Sequence Alignment and Search
Sequence alignment is a method of arranging sequences of DNA, RNA, or protein to identify regions of similarity that may be a consequence of functional, structural, or evolutionary relationships between the sequences.
1. Types of Sequence Alignments:
- Pairwise Alignment: Aligns two sequences. This can be further categorized into:
- Global Alignment (Needleman-Wunsch algorithm): Tries to align every residue in every sequence. Useful when the sequences are of roughly the same length and are very similar.

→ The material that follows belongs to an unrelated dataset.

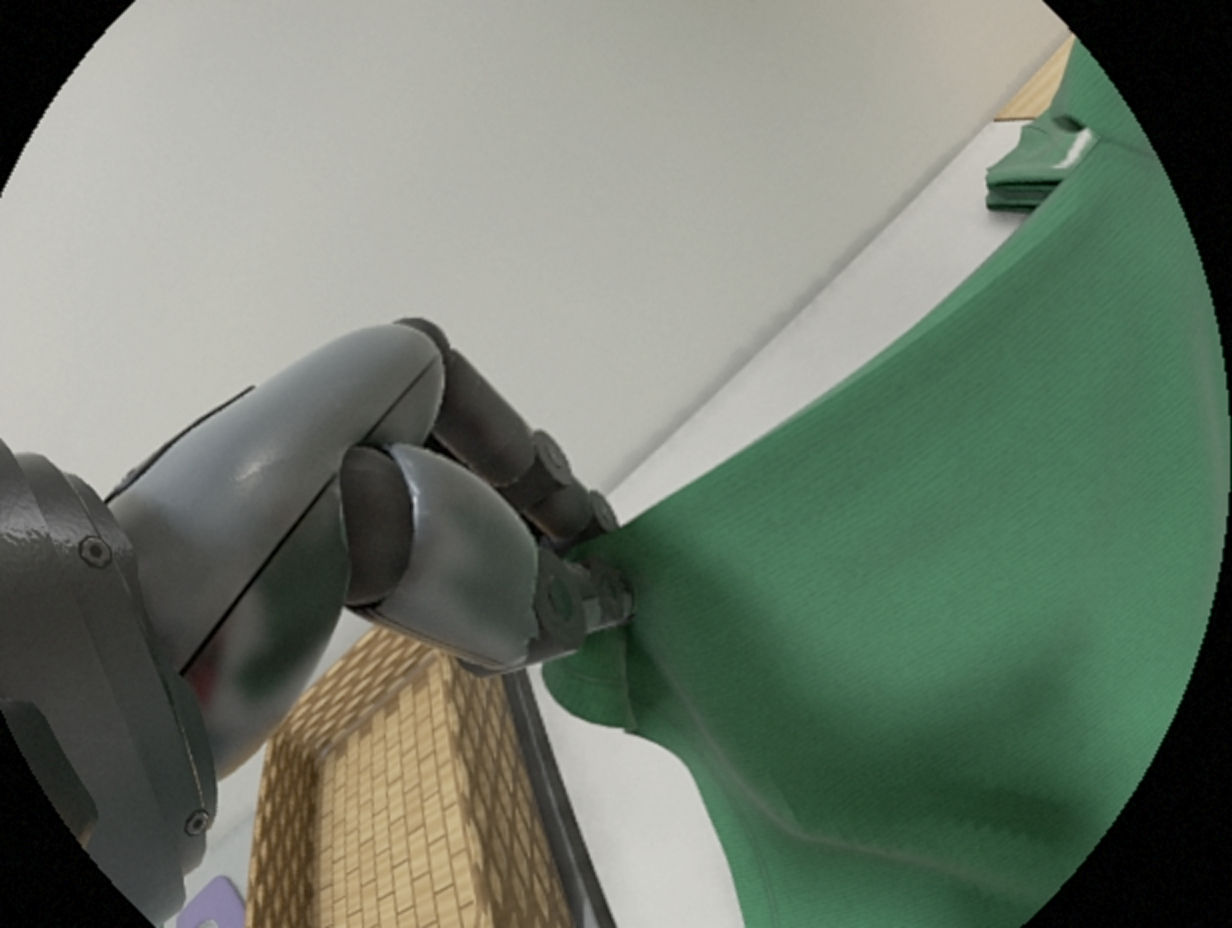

- Local Alignment (Smith-Waterman algorithm): Identifies regions of similarity within long sequences that are often widely divergent overall. Local alignments are often preferable for comparing sequences that are suspected to contain regions of similarity or motifs within their larger sequence context (e.g., functional domains within proteins).
- Multiple Sequence Alignment: Aligns three or more sequences. Tools like CLUSTAL and MUSCLE are used for this purpose. This kind of alignment helps in identifying conserved regions and evolutionary relationships among a set of sequences.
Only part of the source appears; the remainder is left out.